Officials at National Bank and Habib Bank told Dawn the two banks had cut down the mark-up rate for the current quarter i.e. October-December. During the last quarter (July-September) the Sindh food department had managed to secure financing at 2.75 per cent from Allied Bank and National Bank down from 5.75 per cent in the previous quarter.

Head of Retail Banking Group at NBP Shahid Anwar Khan said his bank had agreed on lowering the mark-up but could not specify if the reduced mark-up would apply on fresh financing or for debt swaps. Normally provincial food departments ask banks to quote mark-up rates for financing their wheat procurement operations in a certain quarter — and if they do not need fresh financing they get the benefit through debt swap. In other words they repay old credit lines of other banks secured at a higher rate through the new ones that are cheaper.

A senior official at HBL said his bank was the first to offer the lowest mark-up of 2.35 per cent to the Sindh food department, adding the department had then asked NBP to revise its rate.

An official at the Sindh food department said his department was able to secure the lowest financing from two nationalized banks — 75 per cent of total requirement from HBL and 25 per cent from NBP — through open bidding.

“We invited bids from all the five major banks and selected HBL for they had quoted the lowest rate,” he said, confirming that NBP was later on asked to revise its rate. The department has made it a thumb rule to secure part of wheat procurement financing from NBP being the treasury bank of the government. But it does not sacrifice interest rate benefit while doing so and NBP has to match its mark-up rate with the lowest quoted by any other bank. The official said the department had secured the lowest mark-up of 2.35 per cent on overall credit requirement of Rs6.9 billion.

Wheat procurement by the provincial governments forms part of the State Bank commodity operations and banks are free to charge a maximum mark-up of 9.5 per cent on such financing. But they are of course allowed to negotiate whatever rate at which they find it feasible to lend.

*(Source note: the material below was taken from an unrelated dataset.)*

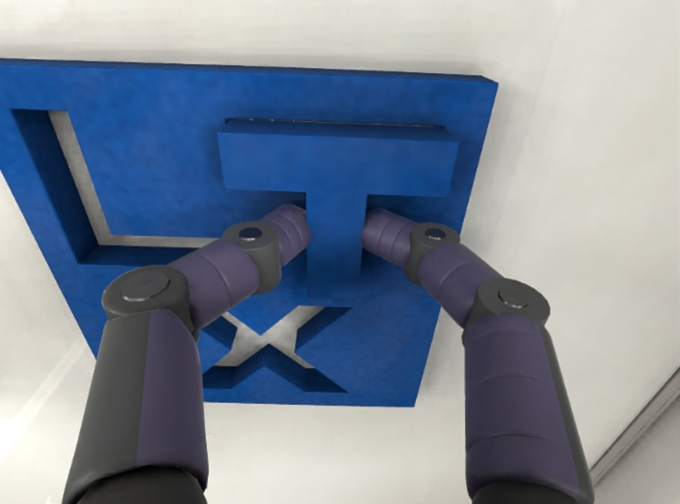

The prevailing low interest rate environment has emboldened the provincial food departments to ask banks to revise their mark-up rates and a cut-throat competition between the banks for employing surplus liquidity leaves them with no choice but to lower their mark-ups. Hence the gradual fall in the rate at which banks are financing wheat procurement by the Sindh food department.

Whereas the Sindh food department officials say that by asking the banks to revise the mark-up rates they made enough saving — HBL officials are celebrating their success in getting business at the lowest rate. “Last time it was ABL and now are we,” said an HBL official, making it a point that quoting the lowest mark-up was a wise move by his bank. But what happens if the interest rates that have already bottomed out take a spike during this quarter? “I do not think of any substantial spike that makes the 2.35 per cent rate look awkwardly low,” said the official, adding “that our bank has so much liquidity like many other banks that making little margins is much better than leaving surplus funds unemployed at all.”

At 2.35 per cent the HBL-NBP mark-up rate for financing wheat procurement looks decent because it is 70 basis points higher than the last cut-off of benchmark six-month treasury bills. On September 18, the central bank had increased the cut-off on six- month bills by 38 basis points to 1.65 per cent and top bankers say no big increase in sight in immediate future. That is why keeping a 70bps spread on risk-free loaning seems to be in line with market rates.

Sindh food department officials say they will use the cheaper lending by the two state-run banks chiefly for debt swaps as wheat procurement has already been over for this season. They say the department has procured more than 319,000 tons of wheat of the new crop adding that it also has enough stocks of previous crops.